The T66 mates to a HP Performance tubular header that positions the turbo in the factory AC compressor location and boost control is handled by an Innovative wastegate. Pressure settings come via a Turbo XS manual controller, which allows peak boost pressure to be dialed in from 10-25 psi. A dual pass Spearco air-to-water intercooler cools the B16A's incoming air charge and should be considered mandatory when running 20-plus psi worth of boost.
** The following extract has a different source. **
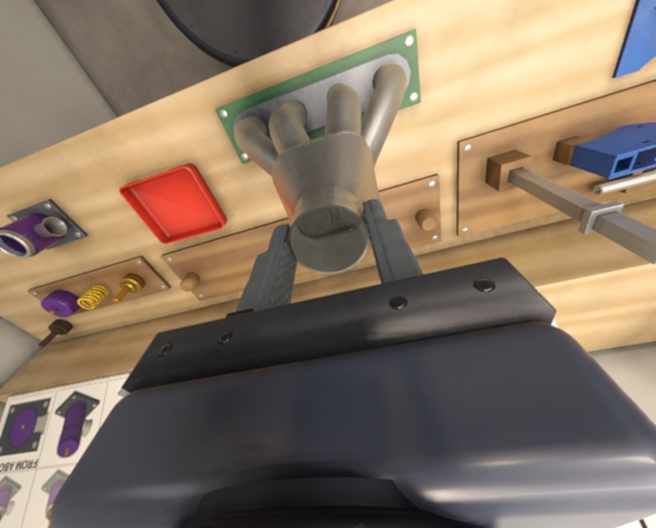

Since fuel flow is a critical element in safe power production, an AEM aluminum fuel rail designed to accept a set of 720cc Bosch injectors good for over 500 hp was selected. Sure, the factory fuel rail is more than adequate but simply wasn't compatible with the Bosch injectors. The B16A's distributor was modified by removing the internal coil to allow for an MSD ignition amplifier. A FAST stand-alone engine management system was also used to dial in timing and fuel curves, which is after all what tuning is all about. With a pan full of Lucas synthetic oil, the engine was ran in normally aspirated trim on a SuperFlow engine dyno to help seat the new rings and get the new pistons acquainted with the old cylinders. After a short break-in period, the B16A produced 171 hp and 125 lb-ft of torque, approximately what was hoped for given the header, intake and low-compression ratio. Boost was next. After installing the turbo, several sub-10psi pulls followed, which resulted in 325 hp and 218 lb-ft of torque. There was more peak power to be had here with a bit more tuning but dyno time was limited and the desire to up the boost took precedence.
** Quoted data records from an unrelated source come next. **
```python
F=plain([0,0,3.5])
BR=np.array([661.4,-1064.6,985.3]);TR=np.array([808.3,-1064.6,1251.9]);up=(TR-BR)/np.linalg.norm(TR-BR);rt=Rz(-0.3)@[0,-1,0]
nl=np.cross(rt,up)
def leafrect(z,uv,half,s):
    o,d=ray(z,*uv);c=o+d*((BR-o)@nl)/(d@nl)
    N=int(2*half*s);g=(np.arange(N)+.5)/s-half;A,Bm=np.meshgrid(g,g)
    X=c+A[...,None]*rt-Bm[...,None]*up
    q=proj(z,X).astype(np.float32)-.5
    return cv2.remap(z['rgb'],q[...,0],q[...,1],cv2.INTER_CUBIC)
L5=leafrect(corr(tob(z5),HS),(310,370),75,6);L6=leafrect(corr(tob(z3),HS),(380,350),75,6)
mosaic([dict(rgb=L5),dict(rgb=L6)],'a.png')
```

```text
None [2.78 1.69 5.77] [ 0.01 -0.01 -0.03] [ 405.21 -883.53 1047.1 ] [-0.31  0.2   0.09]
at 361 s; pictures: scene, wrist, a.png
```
The 500hp Stock-Block Test
Following low-boost success the pressure was upped in 3psi intervals. At 14.6 psi the engine produced 387 hp and 260 lb-ft of torque. At 18 psi the numbers jumped to 425 hp and 286 lb-ft of torque while 20 psi brought 454 hp and over 300 lb-ft of torque. Don't forget, save for pistons, this engine is nearly stock. While all of this sounds as easy as cranking up the boost, understand that ignition timing was reduced to less than 18 degrees and tailored to each new boost level to accommodate a safe mixture. The tuning sequence was as follows: Drop ignition timing, dial in the air/fuel mixture then run full timing at the new boost level. Anything else could have easily resulted in a bent or broken rod from excessive cylinder pressure. A turn of the boost controller's screw brought 22.4 psi and 485 hp right along with it. A slightly rising boost curve produced a peak torque output of 324 lb-ft of torque at 7,800 rpm. The quest's final step for 500 hp was to increase boost pressure to 24 psi where the little B16A produced peak numbers of 507 hp and 339 lb-ft of torque. As fate would have it, dyno time was concluded shortly after reaching the 500hp mark.
Don't forget 507 hp from a near-stock B16A shows what is possible with proper tuning. While safeguards like sleeved cylinder walls, block guards, head studs and other precautionary measures are never a bad idea, remember that a little tuning goes a long way.